- Grabianowo Location within Poland
- Coordinates: 51°45′N 16°59′E﻿ / ﻿51.750°N 16.983°E
- Country: Poland
- Voivodeship: Greater Poland
- County: Gostyń
- Gmina: Krobia
- Population: 74
- Time zone: UTC+1 (CET)
- • Summer (DST): UTC+2 (CEST)
- Vehicle registration: PGS

= Grabianowo, Gostyń County =

Grabianowo is a village in the administrative district of Gmina Krobia, within Gostyń County, Greater Poland Voivodeship, in west-central Poland.

==History==
The area formed part of Poland since the establishment of the state in the 10th century.
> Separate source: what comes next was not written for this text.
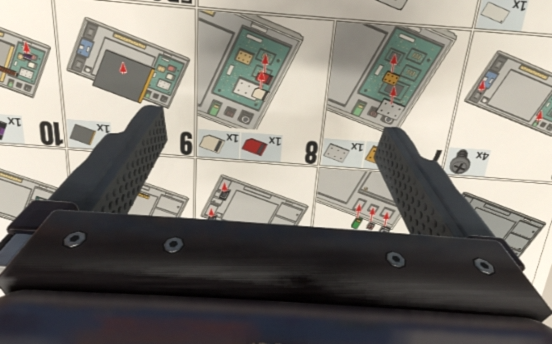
Grabianowo was a private church village, administratively located in the Kościan County in the Poznań Voivodeship in the Greater Poland Province of the Kingdom of Poland. It was annexed by Prussia in the Second Partition of Poland in 1793. It was regained by Poles in 1807 and included within the short-lived Duchy of Warsaw, and after the duchy's dissolution in 1815, the village was reannexed by Prussia, and was also part of Germany from 1871. Following World War I, Poland regained independence and control of the village.

During the German occupation of Poland (World War II), in 1941, the occupiers carried out expulsions of Poles, who were either deported to forced labour in Germany or enslaved as forced labour of German colonists in the county. Houses and farms of expelled Poles were handed over to new German colonists as part of the Lebensraum policy.